The recursion tree will represent the sum of the number of steps the recurrence has to do on each level. From the original recurrence equation, $T(n) = T\left( \frac{n}{4} \right) + T \left( \frac {n}{2} \right) + n^2$, so we’ll use the notation in the above to represent this sum.

Now let’s expand $T\left( \frac{n}{4} \right)$ and $T\left( \frac{n}{2} \right)$. We know hat $T\left( \frac{n}{4} \right) = T\left( \frac{n}{16} \right) + T \left( \frac {n}{8} \right) + \left( \frac{n}{4} \right)^2$ and that $T\left( \frac{n}{2} \right) = T\left( \frac{n}{8} \right) + T \left( \frac {n}{4} \right) + \left( \frac{n}{2} \right)^2$. So we can just substitute those relations in the recurrence tree.

We can keep expanding the tree, and eventually we’ll reach a base case. (We’ll assume $T(1) = \Theta(1)$.)

Now let’s count the cost on each level. We’ll just sum the number of nodes.

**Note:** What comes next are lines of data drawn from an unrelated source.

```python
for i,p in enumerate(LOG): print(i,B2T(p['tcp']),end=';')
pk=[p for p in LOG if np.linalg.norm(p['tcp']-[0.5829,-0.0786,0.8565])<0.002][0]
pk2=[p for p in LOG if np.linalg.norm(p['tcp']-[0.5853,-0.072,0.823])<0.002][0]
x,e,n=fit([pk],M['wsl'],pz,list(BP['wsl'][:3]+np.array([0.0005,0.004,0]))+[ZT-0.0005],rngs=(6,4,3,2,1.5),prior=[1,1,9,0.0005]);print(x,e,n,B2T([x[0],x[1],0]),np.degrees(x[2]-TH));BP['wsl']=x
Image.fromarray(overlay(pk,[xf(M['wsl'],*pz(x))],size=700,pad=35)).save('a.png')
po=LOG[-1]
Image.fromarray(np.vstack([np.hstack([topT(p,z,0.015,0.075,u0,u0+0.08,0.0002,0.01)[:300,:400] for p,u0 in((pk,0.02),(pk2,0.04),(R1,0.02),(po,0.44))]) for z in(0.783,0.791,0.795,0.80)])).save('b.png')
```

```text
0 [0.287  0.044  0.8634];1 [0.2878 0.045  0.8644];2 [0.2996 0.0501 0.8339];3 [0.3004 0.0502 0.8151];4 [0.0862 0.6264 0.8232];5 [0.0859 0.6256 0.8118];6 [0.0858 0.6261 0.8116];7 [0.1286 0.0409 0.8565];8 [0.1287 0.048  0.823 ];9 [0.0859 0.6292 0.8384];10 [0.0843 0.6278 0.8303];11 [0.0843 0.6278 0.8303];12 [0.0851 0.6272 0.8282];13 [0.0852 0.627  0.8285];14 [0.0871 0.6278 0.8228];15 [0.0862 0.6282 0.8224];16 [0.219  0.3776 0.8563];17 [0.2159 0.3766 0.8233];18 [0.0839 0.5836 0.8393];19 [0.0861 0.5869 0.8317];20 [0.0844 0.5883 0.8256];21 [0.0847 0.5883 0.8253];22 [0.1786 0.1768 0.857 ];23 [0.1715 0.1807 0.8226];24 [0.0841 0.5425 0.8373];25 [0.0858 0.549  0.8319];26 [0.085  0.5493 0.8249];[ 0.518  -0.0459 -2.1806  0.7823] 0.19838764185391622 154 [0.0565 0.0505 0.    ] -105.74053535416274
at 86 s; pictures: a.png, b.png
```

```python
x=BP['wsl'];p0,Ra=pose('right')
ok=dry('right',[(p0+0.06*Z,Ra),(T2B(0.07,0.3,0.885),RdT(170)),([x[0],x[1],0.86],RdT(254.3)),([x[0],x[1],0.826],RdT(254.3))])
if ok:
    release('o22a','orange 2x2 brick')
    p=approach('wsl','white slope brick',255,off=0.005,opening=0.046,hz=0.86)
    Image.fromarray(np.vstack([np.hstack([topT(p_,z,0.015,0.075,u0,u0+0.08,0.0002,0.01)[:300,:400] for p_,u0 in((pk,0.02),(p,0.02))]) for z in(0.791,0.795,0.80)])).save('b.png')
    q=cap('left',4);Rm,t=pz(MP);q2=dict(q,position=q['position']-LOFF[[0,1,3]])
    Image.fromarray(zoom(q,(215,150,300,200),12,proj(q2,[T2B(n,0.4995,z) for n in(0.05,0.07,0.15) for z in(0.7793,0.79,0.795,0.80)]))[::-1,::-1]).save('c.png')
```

The total cost will be $n^2 + \frac{5}{16} n^2 + \frac{25}{256} n^2 + \cdots$. We’ll assume that the pattern continues and that the total sum is $\sum\limits ^{\infty }_{i = 0} \left( \dfrac {5}{16} \right)^i n^2$. If we rearrange the equation, we’ll get $\left( 1 + \dfrac{5}{16} + \dfrac{25}{256} + \cdots \right) n^2$. It turns out that $\left( 1 + \dfrac{5}{16} + \dfrac{25}{256} + \cdots \right)$ is a constant less than two (since $1 + \dfrac{1}{2} + \dfrac{1}{4} + \cdots = 2$). So the total cost is $\sum\limits ^{\infty }_{i = 0} \left( \dfrac {5}{16} \right)^i n^2 < 2n^2 \in \Theta \left( n^2 \right)$. (You could indeed see that from the fact that $n^2$ was the value at the root of the tree.)